Todo lo que no es

Este poema no es la historia de un hombre triste y solo que ha sufrido en su memoria, maldiciendo sobre Apolo, que en su eterna soledad se pasea por las sombras que le sirven como alfombras de su inmensa oscuridad. Esos cuentos ya son viejos y esos hombres son perplejos.

Por supuesto que tampoco éste es un cuento de hadas donde un mundo vuelto loco tienta a damas encantadas con la única ilusión de vivir su amor perfecto sin tener más que un defecto: la carencia de razón. Esos cuentos son tonteras y esas damas ni siquiera.

Esto no es una novela de un valiente y sobrio mozo que hace todo, que hasta vuela, pues se precia de amoroso, caballero andante altivo que pelea por su novia, que ante nada él se agobia, pues por ella sigue vivo. Esos cuentos son un chiste; si te gustan, ya perdiste.

No es la princesa dormida, prisionera en una torre, por dragones guarecida, esperando a quien los borre y del sueño la rescate como buen príncipe azul con semblante de gandul, rico, guapo y sin mecate. No hay un beso verdadero en un cuento verdulero.

No es la historia de un poeta miserable y solitario que una noche al darse cuenta calma el cielo su calvario, enviándole una linda estrella con la forma de una dama que lo arrulla, que lo ama cual la luna dulce y bella. Esos cuentos son mentira; quien los cree es quien delira.

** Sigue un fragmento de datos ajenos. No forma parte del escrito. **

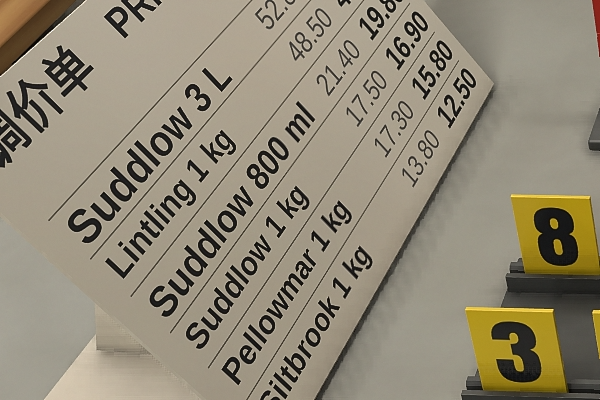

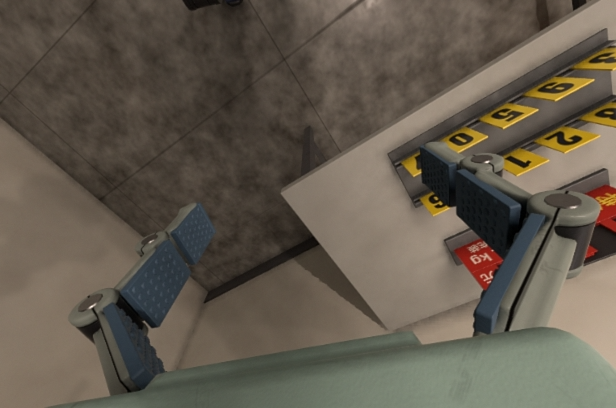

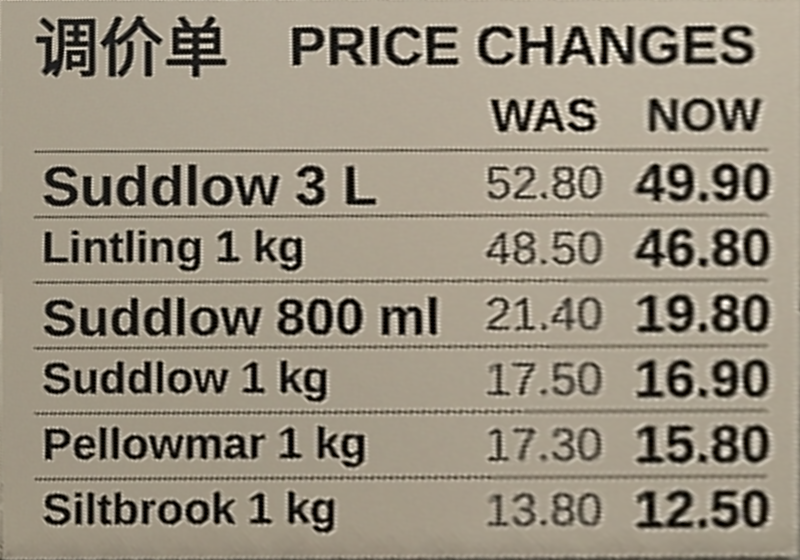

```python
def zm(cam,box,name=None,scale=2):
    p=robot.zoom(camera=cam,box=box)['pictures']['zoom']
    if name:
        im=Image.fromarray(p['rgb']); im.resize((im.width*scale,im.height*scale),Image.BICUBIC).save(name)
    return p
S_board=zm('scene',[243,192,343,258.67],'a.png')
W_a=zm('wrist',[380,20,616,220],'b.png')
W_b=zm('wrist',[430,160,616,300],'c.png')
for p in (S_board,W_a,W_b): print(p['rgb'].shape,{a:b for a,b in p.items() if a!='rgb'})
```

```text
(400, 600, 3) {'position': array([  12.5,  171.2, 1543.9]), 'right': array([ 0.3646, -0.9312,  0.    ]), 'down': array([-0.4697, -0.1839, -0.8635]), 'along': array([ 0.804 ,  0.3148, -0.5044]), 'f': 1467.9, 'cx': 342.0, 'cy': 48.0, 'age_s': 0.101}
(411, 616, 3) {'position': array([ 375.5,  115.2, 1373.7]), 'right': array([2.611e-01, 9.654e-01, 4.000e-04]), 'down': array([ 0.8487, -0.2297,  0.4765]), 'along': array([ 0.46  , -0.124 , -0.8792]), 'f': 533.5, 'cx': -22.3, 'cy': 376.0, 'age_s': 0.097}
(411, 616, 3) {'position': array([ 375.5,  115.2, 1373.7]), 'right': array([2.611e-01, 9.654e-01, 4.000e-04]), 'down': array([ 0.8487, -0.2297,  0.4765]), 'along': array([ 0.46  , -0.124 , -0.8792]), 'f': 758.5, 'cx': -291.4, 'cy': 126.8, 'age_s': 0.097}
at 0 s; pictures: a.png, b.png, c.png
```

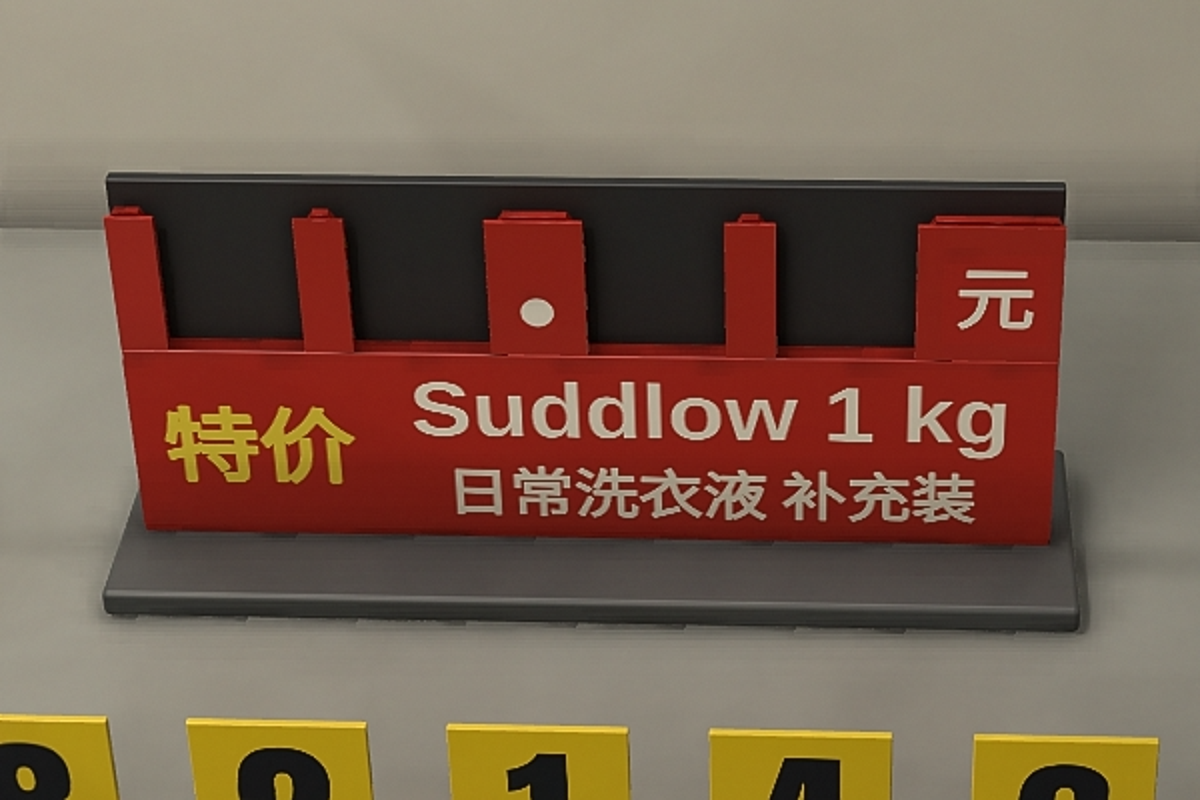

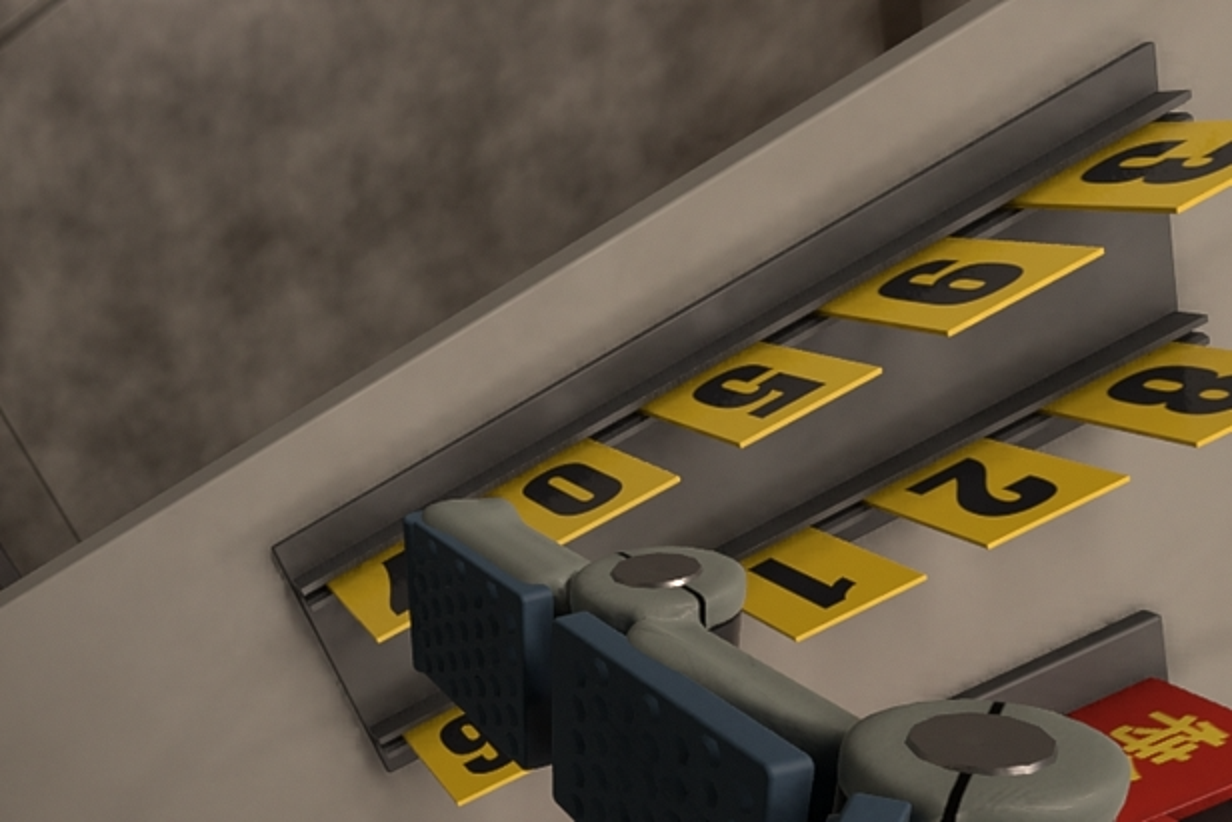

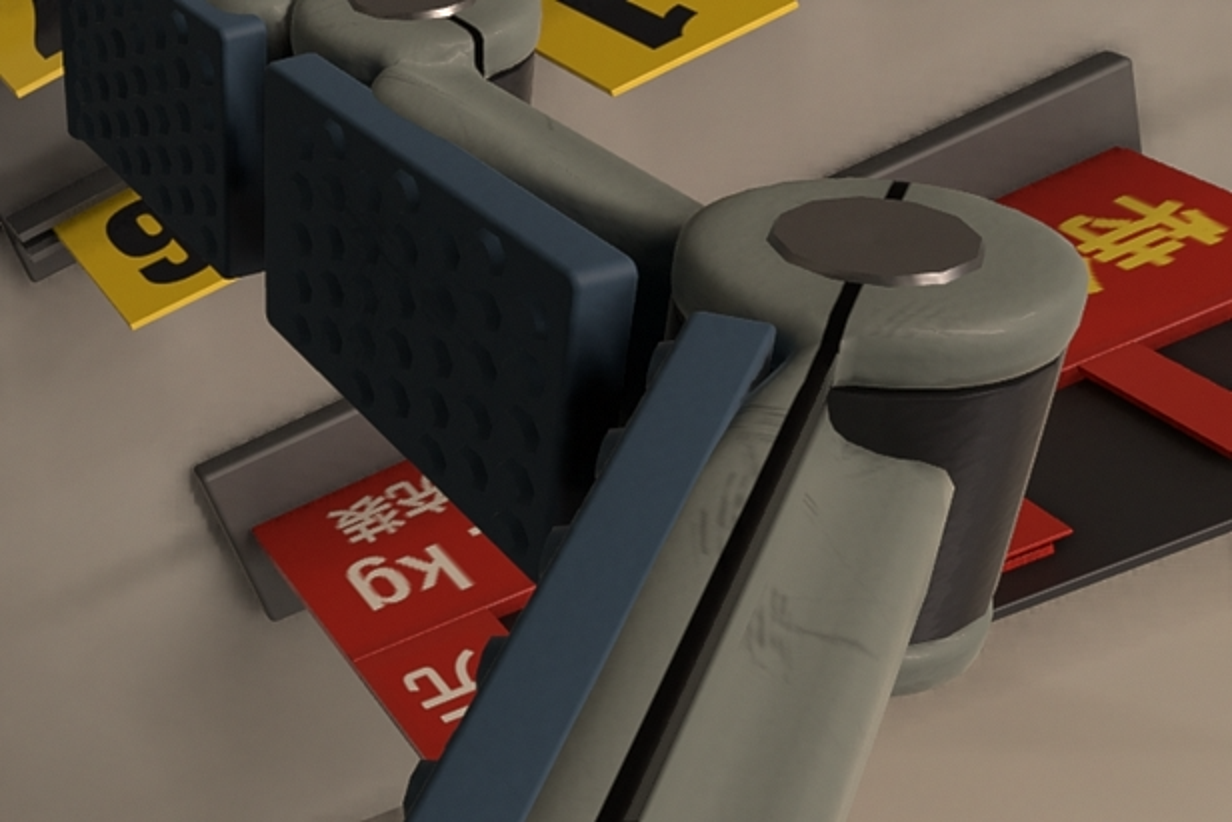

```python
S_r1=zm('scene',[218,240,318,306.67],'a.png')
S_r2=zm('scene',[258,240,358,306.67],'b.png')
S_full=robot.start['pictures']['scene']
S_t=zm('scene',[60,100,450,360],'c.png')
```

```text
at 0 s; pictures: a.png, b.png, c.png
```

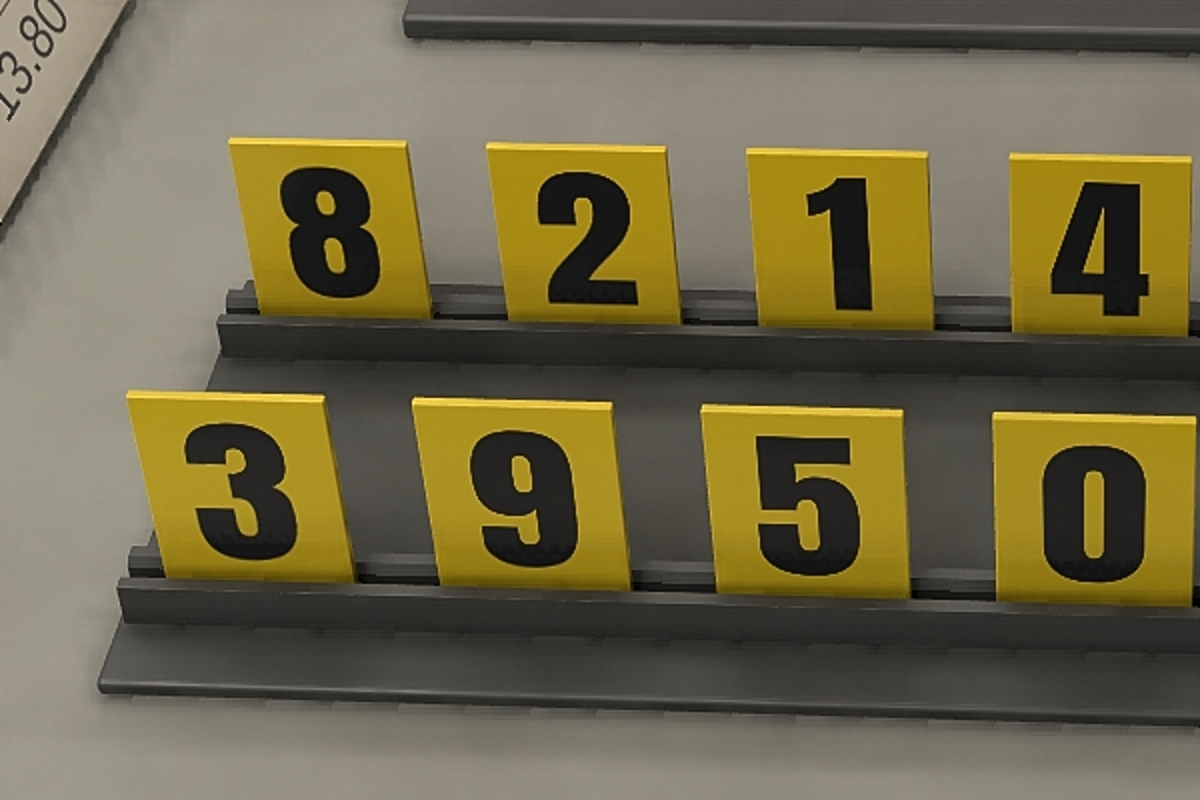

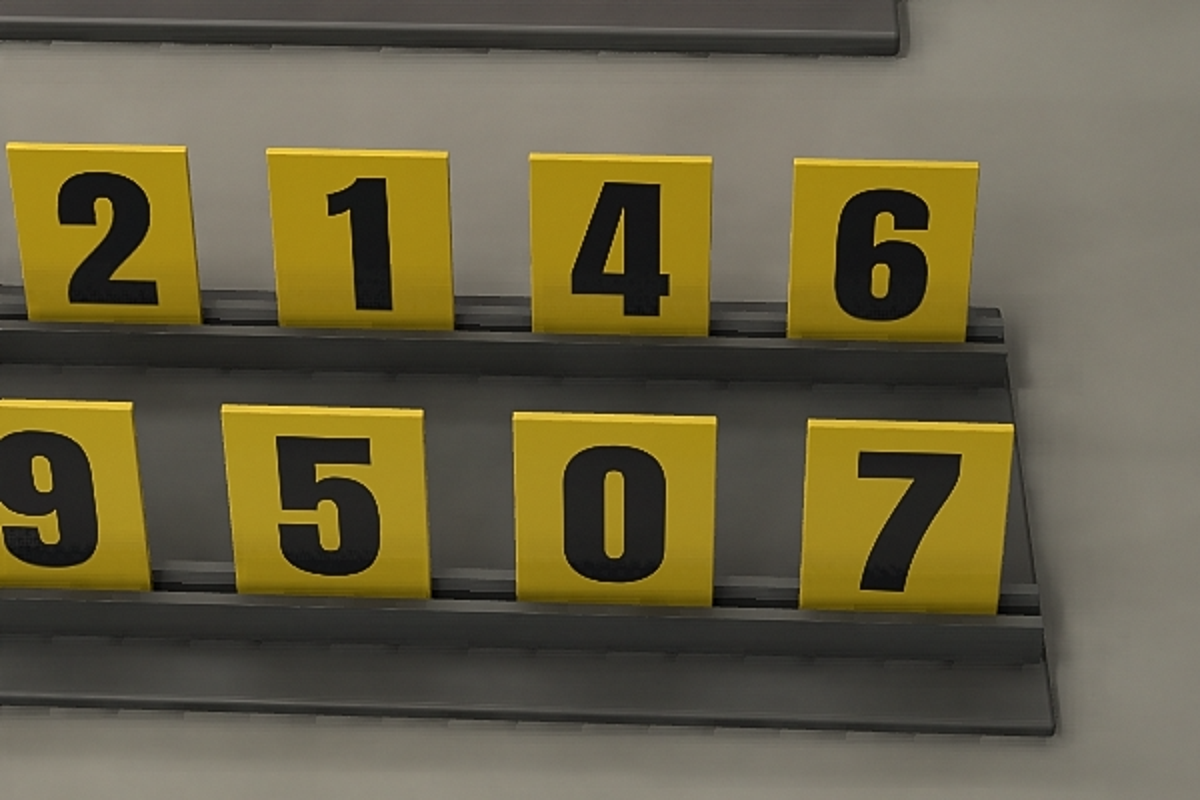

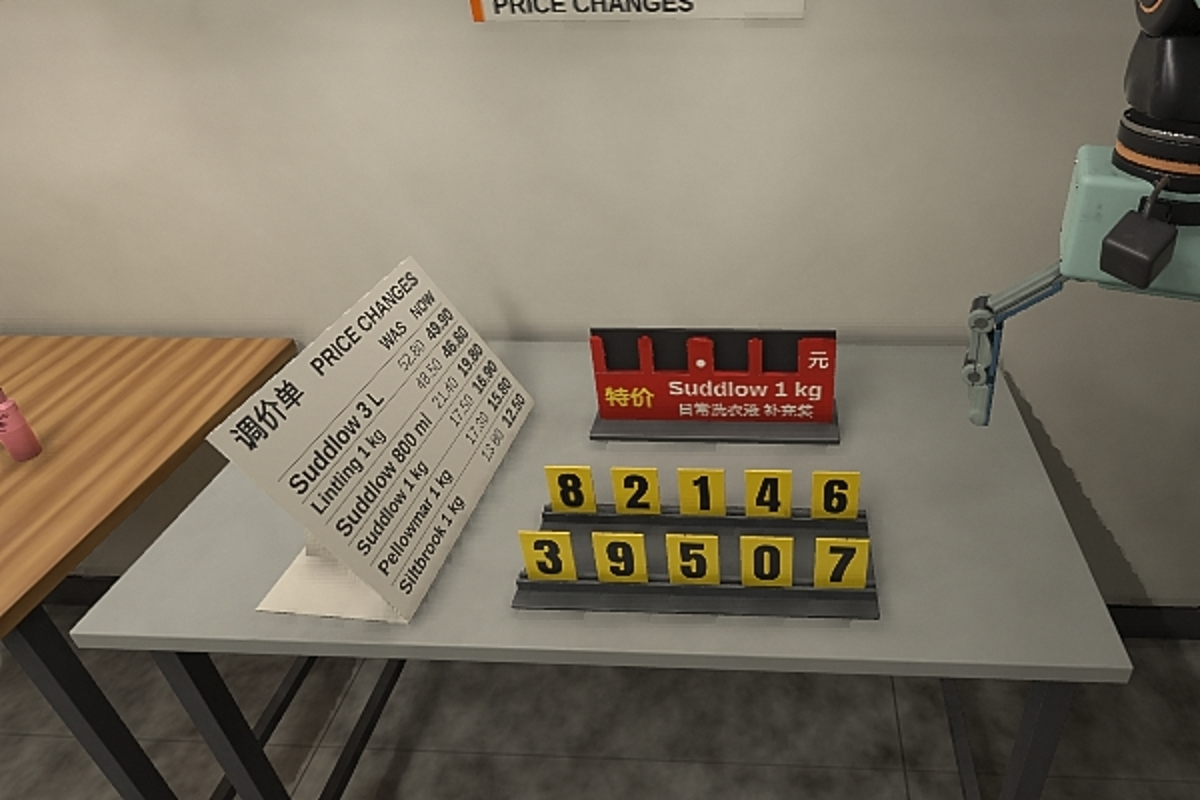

Tampoco es el gran relato de una chica enamorada que desposa a un pazguato y termina embarazada, que en su casa se envejece y la vida se le escapa por los hijos y la etapa aunque no se lo merece. Cualquier cuento parecido son patrañas sin sentido.

Este cuento, en cambio, es todo lo contrario a esto. Un poema que ni es ni pretende nunca serlo. Una historia que no es ¡y qué bueno, yo me alegro! Y si usted no sabe qué es, pues ni modo, lo lamento.